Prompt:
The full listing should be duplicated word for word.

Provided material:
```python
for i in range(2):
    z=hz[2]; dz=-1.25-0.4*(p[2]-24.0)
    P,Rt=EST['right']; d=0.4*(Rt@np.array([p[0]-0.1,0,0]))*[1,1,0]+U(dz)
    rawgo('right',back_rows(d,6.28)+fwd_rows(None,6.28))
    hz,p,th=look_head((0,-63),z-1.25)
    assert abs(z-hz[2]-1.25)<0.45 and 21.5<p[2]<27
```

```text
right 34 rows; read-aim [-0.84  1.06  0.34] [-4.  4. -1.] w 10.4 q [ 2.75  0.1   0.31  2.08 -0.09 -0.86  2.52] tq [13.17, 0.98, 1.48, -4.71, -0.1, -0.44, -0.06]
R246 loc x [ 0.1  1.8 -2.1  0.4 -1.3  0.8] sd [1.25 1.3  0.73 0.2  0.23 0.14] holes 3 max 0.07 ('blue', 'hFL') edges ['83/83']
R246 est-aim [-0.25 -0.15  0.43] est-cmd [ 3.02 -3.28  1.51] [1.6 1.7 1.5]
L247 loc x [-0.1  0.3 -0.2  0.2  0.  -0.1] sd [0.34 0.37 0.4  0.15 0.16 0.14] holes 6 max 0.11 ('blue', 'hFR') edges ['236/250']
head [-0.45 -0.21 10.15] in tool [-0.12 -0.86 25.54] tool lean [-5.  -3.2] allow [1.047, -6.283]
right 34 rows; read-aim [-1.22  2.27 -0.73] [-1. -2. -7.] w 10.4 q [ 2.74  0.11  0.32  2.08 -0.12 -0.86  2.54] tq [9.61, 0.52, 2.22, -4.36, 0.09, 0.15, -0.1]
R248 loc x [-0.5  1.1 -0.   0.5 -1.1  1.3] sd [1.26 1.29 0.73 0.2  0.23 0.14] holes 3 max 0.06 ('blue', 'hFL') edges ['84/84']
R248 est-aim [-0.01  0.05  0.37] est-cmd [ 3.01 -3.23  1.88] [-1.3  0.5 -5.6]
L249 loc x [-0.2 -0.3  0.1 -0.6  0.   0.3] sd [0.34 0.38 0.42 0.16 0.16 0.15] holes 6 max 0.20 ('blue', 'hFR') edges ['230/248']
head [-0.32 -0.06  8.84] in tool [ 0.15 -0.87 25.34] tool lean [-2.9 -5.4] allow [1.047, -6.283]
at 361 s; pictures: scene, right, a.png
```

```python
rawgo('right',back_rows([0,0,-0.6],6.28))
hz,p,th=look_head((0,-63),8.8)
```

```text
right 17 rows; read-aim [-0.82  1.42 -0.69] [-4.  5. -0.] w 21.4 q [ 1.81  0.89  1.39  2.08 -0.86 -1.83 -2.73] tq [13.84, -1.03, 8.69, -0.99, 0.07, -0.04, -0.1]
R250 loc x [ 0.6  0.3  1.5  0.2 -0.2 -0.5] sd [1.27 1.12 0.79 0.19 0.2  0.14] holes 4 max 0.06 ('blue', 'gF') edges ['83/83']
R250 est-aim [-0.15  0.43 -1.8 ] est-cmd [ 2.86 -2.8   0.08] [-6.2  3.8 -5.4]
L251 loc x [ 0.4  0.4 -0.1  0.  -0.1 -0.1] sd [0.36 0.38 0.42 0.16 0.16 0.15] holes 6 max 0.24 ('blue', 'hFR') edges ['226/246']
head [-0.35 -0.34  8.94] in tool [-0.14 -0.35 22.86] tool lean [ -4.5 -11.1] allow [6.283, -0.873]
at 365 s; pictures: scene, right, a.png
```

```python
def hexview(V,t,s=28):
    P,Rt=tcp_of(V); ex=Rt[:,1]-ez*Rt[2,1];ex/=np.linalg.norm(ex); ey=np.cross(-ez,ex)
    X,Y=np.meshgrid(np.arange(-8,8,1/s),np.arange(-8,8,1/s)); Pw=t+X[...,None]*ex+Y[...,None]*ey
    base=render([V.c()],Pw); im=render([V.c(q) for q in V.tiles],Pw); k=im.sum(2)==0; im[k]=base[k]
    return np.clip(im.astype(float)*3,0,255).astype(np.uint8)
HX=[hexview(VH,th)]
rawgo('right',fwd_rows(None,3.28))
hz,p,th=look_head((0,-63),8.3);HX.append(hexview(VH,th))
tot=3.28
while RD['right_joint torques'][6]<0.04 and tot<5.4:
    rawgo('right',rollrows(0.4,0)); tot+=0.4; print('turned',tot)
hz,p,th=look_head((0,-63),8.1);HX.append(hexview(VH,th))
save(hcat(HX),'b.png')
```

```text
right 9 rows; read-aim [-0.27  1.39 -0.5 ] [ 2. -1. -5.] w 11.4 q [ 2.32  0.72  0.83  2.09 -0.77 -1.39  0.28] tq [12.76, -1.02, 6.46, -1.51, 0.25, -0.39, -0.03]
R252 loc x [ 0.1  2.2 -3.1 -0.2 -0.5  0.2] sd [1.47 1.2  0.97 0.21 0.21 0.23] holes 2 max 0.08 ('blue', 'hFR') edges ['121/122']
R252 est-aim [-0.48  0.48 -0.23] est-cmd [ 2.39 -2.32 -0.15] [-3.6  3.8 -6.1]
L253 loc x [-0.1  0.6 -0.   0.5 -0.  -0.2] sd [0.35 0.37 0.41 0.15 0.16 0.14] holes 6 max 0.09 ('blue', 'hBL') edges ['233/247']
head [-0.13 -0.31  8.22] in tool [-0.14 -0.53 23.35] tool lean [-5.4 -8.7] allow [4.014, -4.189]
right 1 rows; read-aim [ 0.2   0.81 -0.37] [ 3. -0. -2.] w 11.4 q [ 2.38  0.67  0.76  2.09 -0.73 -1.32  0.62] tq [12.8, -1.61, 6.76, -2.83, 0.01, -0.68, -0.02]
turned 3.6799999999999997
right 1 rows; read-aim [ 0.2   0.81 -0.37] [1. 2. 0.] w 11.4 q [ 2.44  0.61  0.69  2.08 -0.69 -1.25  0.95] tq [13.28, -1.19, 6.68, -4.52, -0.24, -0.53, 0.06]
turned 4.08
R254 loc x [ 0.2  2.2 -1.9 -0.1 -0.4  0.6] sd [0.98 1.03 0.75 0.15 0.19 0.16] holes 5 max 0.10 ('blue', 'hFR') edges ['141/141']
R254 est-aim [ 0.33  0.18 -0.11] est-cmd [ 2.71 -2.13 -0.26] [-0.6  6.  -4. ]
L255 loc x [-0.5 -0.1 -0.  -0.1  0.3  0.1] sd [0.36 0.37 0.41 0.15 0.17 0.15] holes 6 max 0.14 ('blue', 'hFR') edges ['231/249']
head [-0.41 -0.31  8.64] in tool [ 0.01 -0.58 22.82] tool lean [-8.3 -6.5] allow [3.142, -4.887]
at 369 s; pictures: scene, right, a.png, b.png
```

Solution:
```python
for i in range(2):
    z=hz[2]; dz=-1.25-0.4*(p[2]-24.0)
    P,Rt=EST['right']; d=0.4*(Rt@np.array([p[0]-0.1,0,0]))*[1,1,0]+U(dz)
    rawgo('right',back_rows(d,6.28)+fwd_rows(None,6.28))
    hz,p,th=look_head((0,-63),z-1.25)
    assert abs(z-hz[2]-1.25)<0.45 and 21.5<p[2]<27
```

```text
right 34 rows; read-aim [-0.84  1.06  0.34] [-4.  4. -1.] w 10.4 q [ 2.75  0.1   0.31  2.08 -0.09 -0.86  2.52] tq [13.17, 0.98, 1.48, -4.71, -0.1, -0.44, -0.06]
R246 loc x [ 0.1  1.8 -2.1  0.4 -1.3  0.8] sd [1.25 1.3  0.73 0.2  0.23 0.14] holes 3 max 0.07 ('blue', 'hFL') edges ['83/83']
R246 est-aim [-0.25 -0.15  0.43] est-cmd [ 3.02 -3.28  1.51] [1.6 1.7 1.5]
L247 loc x [-0.1  0.3 -0.2  0.2  0.  -0.1] sd [0.34 0.37 0.4  0.15 0.16 0.14] holes 6 max 0.11 ('blue', 'hFR') edges ['236/250']
head [-0.45 -0.21 10.15] in tool [-0.12 -0.86 25.54] tool lean [-5.  -3.2] allow [1.047, -6.283]
right 34 rows; read-aim [-1.22  2.27 -0.73] [-1. -2. -7.] w 10.4 q [ 2.74  0.11  0.32  2.08 -0.12 -0.86  2.54] tq [9.61, 0.52, 2.22, -4.36, 0.09, 0.15, -0.1]
R248 loc x [-0.5  1.1 -0.   0.5 -1.1  1.3] sd [1.26 1.29 0.73 0.2  0.23 0.14] holes 3 max 0.06 ('blue', 'hFL') edges ['84/84']
R248 est-aim [-0.01  0.05  0.37] est-cmd [ 3.01 -3.23  1.88] [-1.3  0.5 -5.6]
L249 loc x [-0.2 -0.3  0.1 -0.6  0.   0.3] sd [0.34 0.38 0.42 0.16 0.16 0.15] holes 6 max 0.20 ('blue', 'hFR') edges ['230/248']
head [-0.32 -0.06  8.84] in tool [ 0.15 -0.87 25.34] tool lean [-2.9 -5.4] allow [1.047, -6.283]
at 361 s; pictures: scene, right, a.png
```

```python
rawgo('right',back_rows([0,0,-0.6],6.28))
hz,p,th=look_head((0,-63),8.8)
```

```text
right 17 rows; read-aim [-0.82  1.42 -0.69] [-4.  5. -0.] w 21.4 q [ 1.81  0.89  1.39  2.08 -0.86 -1.83 -2.73] tq [13.84, -1.03, 8.69, -0.99, 0.07, -0.04, -0.1]
R250 loc x [ 0.6  0.3  1.5  0.2 -0.2 -0.5] sd [1.27 1.12 0.79 0.19 0.2  0.14] holes 4 max 0.06 ('blue', 'gF') edges ['83/83']
R250 est-aim [-0.15  0.43 -1.8 ] est-cmd [ 2.86 -2.8   0.08] [-6.2  3.8 -5.4]
L251 loc x [ 0.4  0.4 -0.1  0.  -0.1 -0.1] sd [0.36 0.38 0.42 0.16 0.16 0.15] holes 6 max 0.24 ('blue', 'hFR') edges ['226/246']
head [-0.35 -0.34  8.94] in tool [-0.14 -0.35 22.86] tool lean [ -4.5 -11.1] allow [6.283, -0.873]
at 365 s; pictures: scene, right, a.png
```

```python
def hexview(V,t,s=28):
    P,Rt=tcp_of(V); ex=Rt[:,1]-ez*Rt[2,1];ex/=np.linalg.norm(ex); ey=np.cross(-ez,ex)
    X,Y=np.meshgrid(np.arange(-8,8,1/s),np.arange(-8,8,1/s)); Pw=t+X[...,None]*ex+Y[...,None]*ey
    base=render([V.c()],Pw); im=render([V.c(q) for q in V.tiles],Pw); k=im.sum(2)==0; im[k]=base[k]
    return np.clip(im.astype(float)*3,0,255).astype(np.uint8)
HX=[hexview(VH,th)]
rawgo('right',fwd_rows(None,3.28))
hz,p,th=look_head((0,-63),8.3);HX.append(hexview(VH,th))
tot=3.28
while RD['right_joint torques'][6]<0.04 and tot<5.4:
    rawgo('right',rollrows(0.4,0)); tot+=0.4; print('turned',tot)
hz,p,th=look_head((0,-63),8.1);HX.append(hexview(VH,th))
save(hcat(HX),'b.png')
```

```text
right 9 rows; read-aim [-0.27  1.39 -0.5 ] [ 2. -1. -5.] w 11.4 q [ 2.32  0.72  0.83  2.09 -0.77 -1.39  0.28] tq [12.76, -1.02, 6.46, -1.51, 0.25, -0.39, -0.03]
R252 loc x [ 0.1  2.2 -3.1 -0.2 -0.5  0.2] sd [1.47 1.2  0.97 0.21 0.21 0.23] holes 2 max 0.08 ('blue', 'hFR') edges ['121/122']
R252 est-aim [-0.48  0.48 -0.23] est-cmd [ 2.39 -2.32 -0.15] [-3.6  3.8 -6.1]
L253 loc x [-0.1  0.6 -0.   0.5 -0.  -0.2] sd [0.35 0.37 0.41 0.15 0.16 0.14] holes 6 max 0.09 ('blue', 'hBL') edges ['233/247']
head [-0.13 -0.31  8.22] in tool [-0.14 -0.53 23.35] tool lean [-5.4 -8.7] allow [4.014, -4.189]
right 1 rows; read-aim [ 0.2   0.81 -0.37] [ 3. -0. -2.] w 11.4 q [ 2.38  0.67  0.76  2.09 -0.73 -1.32  0.62] tq [12.8, -1.61, 6.76, -2.83, 0.01, -0.68, -0.02]
turned 3.6799999999999997
right 1 rows; read-aim [ 0.2   0.81 -0.37] [1. 2. 0.] w 11.4 q [ 2.44  0.61  0.69  2.08 -0.69 -1.25  0.95] tq [13.28, -1.19, 6.68, -4.52, -0.24, -0.53, 0.06]
turned 4.08
R254 loc x [ 0.2  2.2 -1.9 -0.1 -0.4  0.6] sd [0.98 1.03 0.75 0.15 0.19 0.16] holes 5 max 0.10 ('blue', 'hFR') edges ['141/141']
R254 est-aim [ 0.33  0.18 -0.11] est-cmd [ 2.71 -2.13 -0.26] [-0.6  6.  -4. ]
L255 loc x [-0.5 -0.1 -0.  -0.1  0.3  0.1] sd [0.36 0.37 0.41 0.15 0.17 0.15] holes 6 max 0.14 ('blue', 'hFR') edges ['231/249']
head [-0.41 -0.31  8.64] in tool [ 0.01 -0.58 22.82] tool lean [-8.3 -6.5] allow [3.142, -4.887]
at 369 s; pictures: scene, right, a.png, b.png
```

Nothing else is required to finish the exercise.